ANALYZIS OF THE EPIDEMIOLOGY OF CYSTIC FIBROSIS AND THE APPLICATION OF MOLECULAR DIAGNOSTIC IN BRAZIL FROM 2009 TO 2018

Abstract

Cystic Fibrosis is characterized by a mutation in the Cystic Fibrosis Transmembrane Conductance Regulator (CFTR) gene, causing changes in the chloride channel, which increases mucus viscosity and causes different clinical manifestations. The current study analyzes the epidemiology of Cystic Fibrosis and the application of molecular diagnostic in Brazil.

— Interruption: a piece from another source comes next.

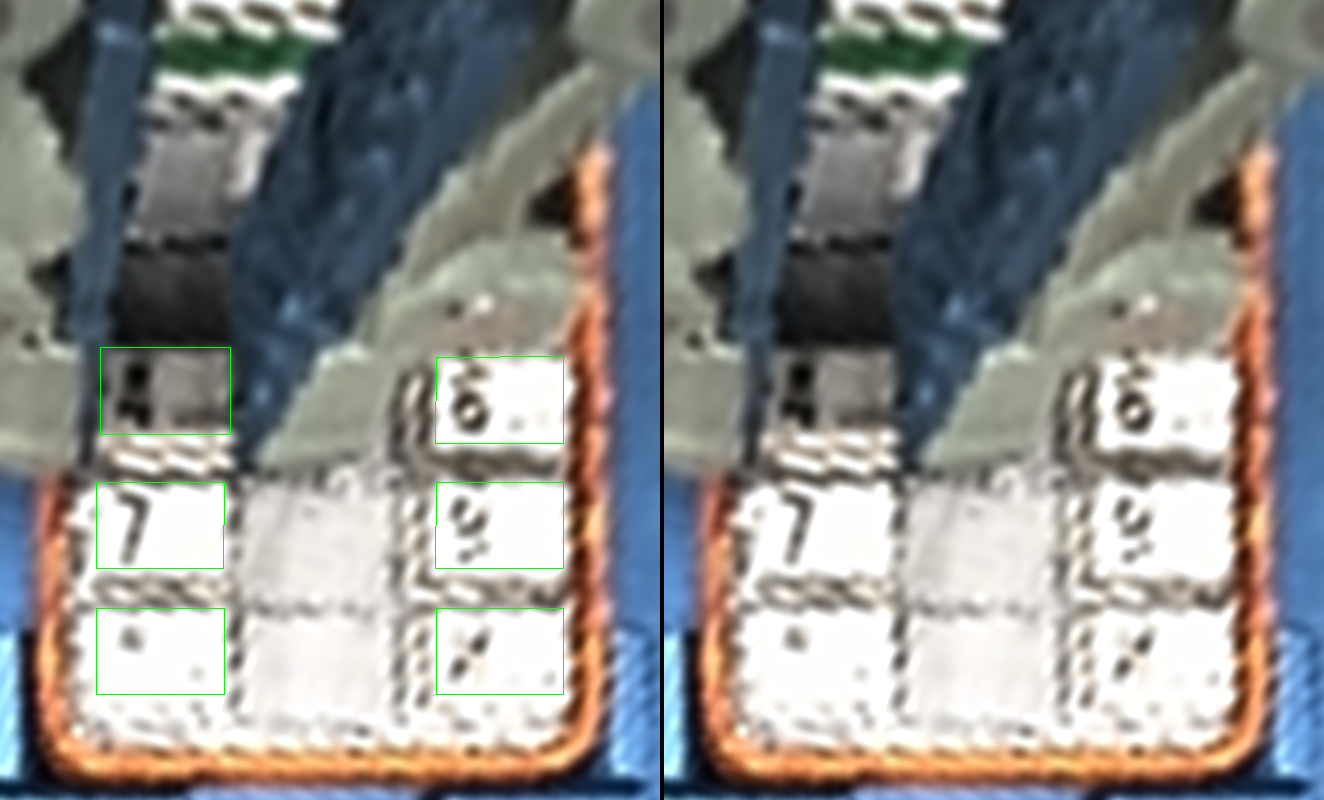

This was a longitudinal retrospective and quantitative study, that was carried out through data collection through the Grupo Brasileiro de Estudos de Fibrose Cística (GBEFC), plataform of Registro Brasileiro de Fibrose Cística (REBRAFC), whose tabulation of the data was made by Microsoft Office Excel program® 2010, with generation of graphs and tables. The largest number of patients with cystic fibrosis was found in the Southeast and South regions, with prevalence higher in males in all the years studied. Unlike in previous years, in 2017 and 2018 the vast majority of patients affected by the disease underwent some type of molecular test, enabling a reduction in the age at which the diagnosis occurred over the years. Despite this advance, molecular tests are not the standard diagnosis of the disease, although they are more sensitive and specific. This fact shows the need for studies on the genetics of the disease in order to disseminate molecular techniques as a diagnosis and to develop better forms of treatment.